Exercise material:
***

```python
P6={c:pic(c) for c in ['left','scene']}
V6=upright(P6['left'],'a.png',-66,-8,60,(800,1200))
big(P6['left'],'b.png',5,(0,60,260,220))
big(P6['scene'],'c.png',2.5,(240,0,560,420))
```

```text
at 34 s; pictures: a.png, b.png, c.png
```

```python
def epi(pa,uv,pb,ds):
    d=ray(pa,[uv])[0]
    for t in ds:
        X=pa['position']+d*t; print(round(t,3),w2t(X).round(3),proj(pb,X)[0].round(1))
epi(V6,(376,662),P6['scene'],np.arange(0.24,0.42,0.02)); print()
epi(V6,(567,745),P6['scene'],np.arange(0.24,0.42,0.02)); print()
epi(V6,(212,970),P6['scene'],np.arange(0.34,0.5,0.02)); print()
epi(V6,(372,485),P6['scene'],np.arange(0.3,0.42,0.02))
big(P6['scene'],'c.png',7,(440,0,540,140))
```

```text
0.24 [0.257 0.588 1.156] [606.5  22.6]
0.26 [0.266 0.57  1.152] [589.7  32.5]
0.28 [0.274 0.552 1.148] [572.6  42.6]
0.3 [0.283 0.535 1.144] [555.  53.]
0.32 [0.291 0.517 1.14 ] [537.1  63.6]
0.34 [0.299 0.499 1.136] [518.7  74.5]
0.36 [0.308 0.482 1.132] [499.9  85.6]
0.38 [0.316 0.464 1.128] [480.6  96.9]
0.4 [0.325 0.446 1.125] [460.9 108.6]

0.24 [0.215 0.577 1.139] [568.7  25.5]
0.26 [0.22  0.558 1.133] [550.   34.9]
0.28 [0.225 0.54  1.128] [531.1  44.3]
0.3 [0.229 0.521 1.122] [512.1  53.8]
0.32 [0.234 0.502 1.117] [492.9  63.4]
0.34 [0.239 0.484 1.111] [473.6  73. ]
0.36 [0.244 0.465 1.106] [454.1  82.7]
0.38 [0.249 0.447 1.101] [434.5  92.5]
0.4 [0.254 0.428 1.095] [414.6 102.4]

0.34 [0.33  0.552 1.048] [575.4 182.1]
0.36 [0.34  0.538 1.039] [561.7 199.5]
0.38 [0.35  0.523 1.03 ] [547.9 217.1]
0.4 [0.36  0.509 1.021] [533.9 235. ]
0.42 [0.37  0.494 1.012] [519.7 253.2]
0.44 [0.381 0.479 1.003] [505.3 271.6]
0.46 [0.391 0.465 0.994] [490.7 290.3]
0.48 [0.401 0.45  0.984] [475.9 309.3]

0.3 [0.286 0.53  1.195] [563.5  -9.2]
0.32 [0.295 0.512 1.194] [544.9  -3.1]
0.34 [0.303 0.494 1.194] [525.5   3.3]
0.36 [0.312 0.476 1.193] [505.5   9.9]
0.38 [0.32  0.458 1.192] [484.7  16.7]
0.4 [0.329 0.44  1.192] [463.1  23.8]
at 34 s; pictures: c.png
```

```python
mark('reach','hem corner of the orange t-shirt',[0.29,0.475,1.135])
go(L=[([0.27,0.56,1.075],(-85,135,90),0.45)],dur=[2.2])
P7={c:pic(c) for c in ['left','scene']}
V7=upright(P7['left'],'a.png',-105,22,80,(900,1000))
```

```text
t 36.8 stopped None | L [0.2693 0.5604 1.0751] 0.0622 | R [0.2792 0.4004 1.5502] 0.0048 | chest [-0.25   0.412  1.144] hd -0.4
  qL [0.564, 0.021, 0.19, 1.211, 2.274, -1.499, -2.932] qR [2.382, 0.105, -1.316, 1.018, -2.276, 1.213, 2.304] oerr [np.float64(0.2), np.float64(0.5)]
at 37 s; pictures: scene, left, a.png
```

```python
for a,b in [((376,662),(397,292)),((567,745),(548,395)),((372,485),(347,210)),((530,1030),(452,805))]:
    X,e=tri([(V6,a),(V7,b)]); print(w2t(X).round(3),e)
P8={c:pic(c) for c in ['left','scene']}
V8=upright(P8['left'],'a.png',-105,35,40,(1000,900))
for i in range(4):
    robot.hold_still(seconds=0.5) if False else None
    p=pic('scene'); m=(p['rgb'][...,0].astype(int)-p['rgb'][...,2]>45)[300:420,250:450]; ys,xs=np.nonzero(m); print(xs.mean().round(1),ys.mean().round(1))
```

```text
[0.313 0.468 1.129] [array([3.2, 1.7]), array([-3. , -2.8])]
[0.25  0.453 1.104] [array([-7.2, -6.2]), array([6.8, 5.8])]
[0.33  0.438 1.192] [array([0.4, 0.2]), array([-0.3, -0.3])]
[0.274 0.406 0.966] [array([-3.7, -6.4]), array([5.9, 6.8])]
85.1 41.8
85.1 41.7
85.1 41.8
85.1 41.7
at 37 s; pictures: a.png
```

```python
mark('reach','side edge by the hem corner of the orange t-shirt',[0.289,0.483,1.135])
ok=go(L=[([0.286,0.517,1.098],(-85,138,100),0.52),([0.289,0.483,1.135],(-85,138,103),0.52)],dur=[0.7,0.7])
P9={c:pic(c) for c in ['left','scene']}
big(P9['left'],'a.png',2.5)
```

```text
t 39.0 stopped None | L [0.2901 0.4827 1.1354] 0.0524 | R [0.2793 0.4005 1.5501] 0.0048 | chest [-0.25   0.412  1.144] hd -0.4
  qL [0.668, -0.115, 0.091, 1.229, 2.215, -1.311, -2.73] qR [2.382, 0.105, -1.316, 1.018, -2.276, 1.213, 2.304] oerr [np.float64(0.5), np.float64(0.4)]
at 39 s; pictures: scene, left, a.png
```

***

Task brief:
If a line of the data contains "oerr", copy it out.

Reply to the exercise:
  qL [0.564, 0.021, 0.19, 1.211, 2.274, -1.499, -2.932] qR [2.382, 0.105, -1.316, 1.018, -2.276, 1.213, 2.304] oerr [np.float64(0.2), np.float64(0.5)]
  qL [0.668, -0.115, 0.091, 1.229, 2.215, -1.311, -2.73] qR [2.382, 0.105, -1.316, 1.018, -2.276, 1.213, 2.304] oerr [np.float64(0.5), np.float64(0.4)]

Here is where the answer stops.